Краска лилась с меня ручьями. Я замерла в полнейшей растерянности, не зная, что делать: халат на выкрашенное тело не оденешь, к душу идти тоже нельзя — я была липкой и мазучей, как свежевыкрашенная скамейка. К букету эмоций по поводу наготы и «эффектного вида» добавился еще и страх запачкать собой все на свете. Я была молоденькой девчушкой и, несмотря на статус восходящей звезды (которая так и не взошла, хи-хи), была объектом всеобщих придирок, как всегда бывает с молодыми; особенно старались технички. Я была совсем неконфликтной, и старалась избегать всяких выяснений…
Режиссер куда-то делся, и мной никто не занимался. Меня бросили! Все только глазели, улыбались, хихикали, шушукались — но никто не сказал мне, что делать. А спросить я стеснялась. Я и сейчас стеснительная, а тогда… я представила, как пристаю ко всем подряд — голая, с ног до головы в краске, — стараюсь никого не запачкать… нет, это было совершенно невозможно!
Я стояла в ступоре, Сергей стоял со мной рядом и пытался меня развлечь.
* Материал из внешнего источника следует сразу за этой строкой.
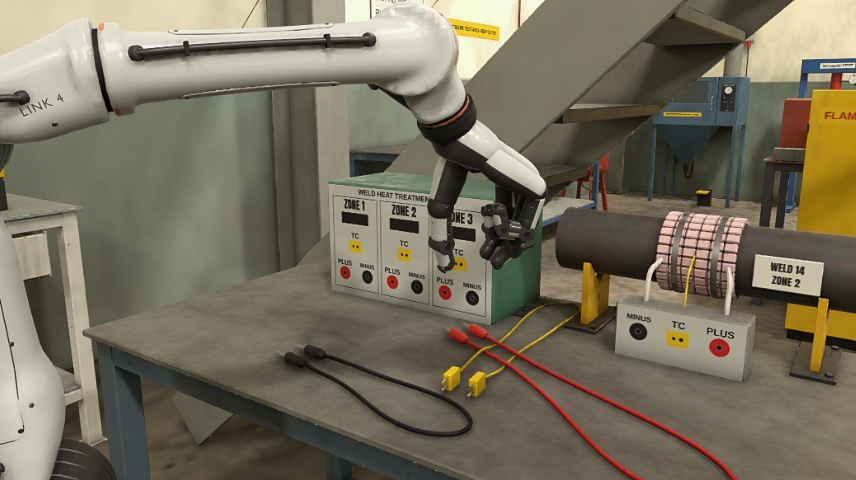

Меня раздирали противоречия: с одной стороны я видела, что он не хочет бросать меня неловком положении, и была благодарна ему; с другой — ведь я была голая… Я стояла прямо перед ним во всей красе. Тело у меня было зрелое, с большой грудью, широкими бедрами и очень волосатым Этим… Я смотрела на свое тело, в котором не было ничего человеческого — блестящее, как латекс,густо-зеленое, ровного резинового оттенка, — видела свои голые соски, бедра…
И вот тогда меня начало томить особое чувство наготы. Оно забурлило и вскипело во мне, оно прямо выливалось из меня!.. Это чувство было знакомо мне и раньше, но совсем немного (публично я никогда не раздевалась), — а сейчас оно просто затопило меня, как жижа, в которую я ныряла. Краска на коже не ослабляла, а усиливала это чувство: ветерок холодил ее, и каждой клеточкой я вдвойне и втройне чувствовала, что я ГОЛАЯ…
А самое ужасное — я почувствовала возбуждение! И оно возрастало с каждой секундой… Хоть я была тогда еще девушкой, — но сладкие волны в теле мне были ой как знакомы! Они мучили, они просто распирали меня — и мне хотелось… не знаю, чего мне хотелось! Хотелось, чтобы меня просверлили взглядами, чтобы схватили грубо, как тряпку, как вещь, окунули в краску, вывозили в грязи, облапали бы мне всю срамоту, застыдили бы меня до смерти…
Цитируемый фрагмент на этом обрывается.